Britain's biggest teaching union has voted to continue its boycott of the tests and to back it up with strike action if necessary.

The National Union of Teachers could face court action over its stance. The decision was taken at the union's annual conference in Scarborough, north Yorkshire, which ends today.

The boycott was declared legal last year on the basis that it was over teachers' workloads, but the NUT has also declared its opposition to the tests on educational grounds. The other two main teaching unions, the Association of Teachers and Lecturers (ATL) and the National Association of Schoolmasters/Union of Women Teachers (NASUWT), have withdrawn their boycotts of tests in the light of a government commitment to slim them down.

Yesterday, NUT members accused their sister organisations of becoming too close to ministers - Baroness Blatch, the Minister of State for Education, will speak at both the NASUWT and the ATL conferences this week.

It is rumoured that she may announce the use of external markers for the tests, a move which would be opposed by the NUT on the grounds that it would undermine teachers' professional standing.

The NUT is also likely to hold local one-day strikes this year over redundancies, class sizes and new contracts for members in sixth- form colleges.

Marian Darke, last year's president of the union, told the conference that to carry out the tests would be professionally and morally indefensible.

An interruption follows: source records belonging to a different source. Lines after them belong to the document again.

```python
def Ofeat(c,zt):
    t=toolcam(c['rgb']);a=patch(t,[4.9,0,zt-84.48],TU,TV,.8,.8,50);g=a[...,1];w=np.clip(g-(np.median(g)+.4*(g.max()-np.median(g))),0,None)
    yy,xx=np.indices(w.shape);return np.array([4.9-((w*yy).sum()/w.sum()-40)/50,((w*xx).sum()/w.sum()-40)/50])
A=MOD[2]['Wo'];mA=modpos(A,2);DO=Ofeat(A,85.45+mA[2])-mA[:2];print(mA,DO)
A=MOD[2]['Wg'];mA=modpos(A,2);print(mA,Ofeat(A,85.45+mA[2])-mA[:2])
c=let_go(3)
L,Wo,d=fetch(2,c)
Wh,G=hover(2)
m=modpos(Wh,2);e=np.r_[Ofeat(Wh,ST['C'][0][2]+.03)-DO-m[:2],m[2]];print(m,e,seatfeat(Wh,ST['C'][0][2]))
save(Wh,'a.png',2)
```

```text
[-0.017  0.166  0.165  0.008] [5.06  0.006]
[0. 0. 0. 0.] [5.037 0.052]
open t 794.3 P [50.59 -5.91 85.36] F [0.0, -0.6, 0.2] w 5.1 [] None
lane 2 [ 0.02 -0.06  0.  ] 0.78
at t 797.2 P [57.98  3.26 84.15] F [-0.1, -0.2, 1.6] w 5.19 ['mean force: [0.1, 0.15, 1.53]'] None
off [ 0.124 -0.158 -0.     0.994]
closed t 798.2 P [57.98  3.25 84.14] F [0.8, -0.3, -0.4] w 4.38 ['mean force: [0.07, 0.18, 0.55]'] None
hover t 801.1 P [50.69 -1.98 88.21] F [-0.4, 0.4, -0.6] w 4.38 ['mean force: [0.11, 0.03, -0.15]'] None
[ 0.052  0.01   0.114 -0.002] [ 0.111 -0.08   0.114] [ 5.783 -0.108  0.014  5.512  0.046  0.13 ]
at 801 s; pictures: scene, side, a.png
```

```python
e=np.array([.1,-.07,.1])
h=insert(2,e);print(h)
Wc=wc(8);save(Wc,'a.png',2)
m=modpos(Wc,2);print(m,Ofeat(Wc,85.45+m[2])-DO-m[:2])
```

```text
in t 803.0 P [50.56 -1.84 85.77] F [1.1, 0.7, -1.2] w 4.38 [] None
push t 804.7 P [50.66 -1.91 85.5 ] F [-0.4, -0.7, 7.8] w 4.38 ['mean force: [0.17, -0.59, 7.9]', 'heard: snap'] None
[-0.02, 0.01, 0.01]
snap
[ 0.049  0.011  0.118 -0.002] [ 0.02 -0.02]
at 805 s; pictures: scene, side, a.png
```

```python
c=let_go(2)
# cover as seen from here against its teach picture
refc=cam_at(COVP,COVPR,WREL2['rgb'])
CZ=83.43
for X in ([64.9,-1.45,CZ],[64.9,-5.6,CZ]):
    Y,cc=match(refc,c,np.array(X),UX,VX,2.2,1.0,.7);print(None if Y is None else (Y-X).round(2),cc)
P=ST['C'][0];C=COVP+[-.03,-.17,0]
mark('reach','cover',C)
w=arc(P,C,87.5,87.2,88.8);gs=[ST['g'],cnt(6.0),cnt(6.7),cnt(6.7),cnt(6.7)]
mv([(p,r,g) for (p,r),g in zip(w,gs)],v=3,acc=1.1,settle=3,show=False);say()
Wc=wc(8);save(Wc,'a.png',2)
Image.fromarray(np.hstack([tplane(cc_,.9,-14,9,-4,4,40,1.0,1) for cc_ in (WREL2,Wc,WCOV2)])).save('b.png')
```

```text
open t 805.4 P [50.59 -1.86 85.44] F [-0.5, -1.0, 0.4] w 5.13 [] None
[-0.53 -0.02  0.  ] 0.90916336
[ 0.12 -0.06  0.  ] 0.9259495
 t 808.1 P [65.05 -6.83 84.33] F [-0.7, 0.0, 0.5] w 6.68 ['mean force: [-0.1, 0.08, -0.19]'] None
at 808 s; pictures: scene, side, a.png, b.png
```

'Our position is absolutely clear,' she said. 'We will not carry out tests that are educationally unsound. We are against additional workload, but we are also against unnecessary workload.'

Doug McAvoy, the general secretary, said the use of tests for league tables was another factor which reinforced the union's implacable opposition to them.

If its position led to the NUT being taken to court, it would mount a strong defence, he added.

'We will argue that there is still unnecessary and additional workload, but we have never sought to conceal our opposition to the principle of the tests being used for league tables or our opposition to the educational unsoundness of them,' he said.

John Patten, Secretary of State for Education, told BBC radio yesterday that he was disappointed by the NUT's decision to take industrial action.

He said: 'I am very saddened, and I think parents will be frankly bewildered that just when standards are beginning to improve. . . we are suddenly back in the middle of the Sixties. We could have one- day strikes right in the middle of the A-levels - that can't be right.'

Doug McAvoy, general secretary of the NUT, faces a leadership challenge from his left-wing deputy. Mary Hufford, who has worked with Mr McAvoy for the past five years, will stand against him when he comes up for re-election in June. She said at the weekend that his pounds 67,000 salary was excessive and that recent trips to America and Australia were a distraction from the real job of running the union.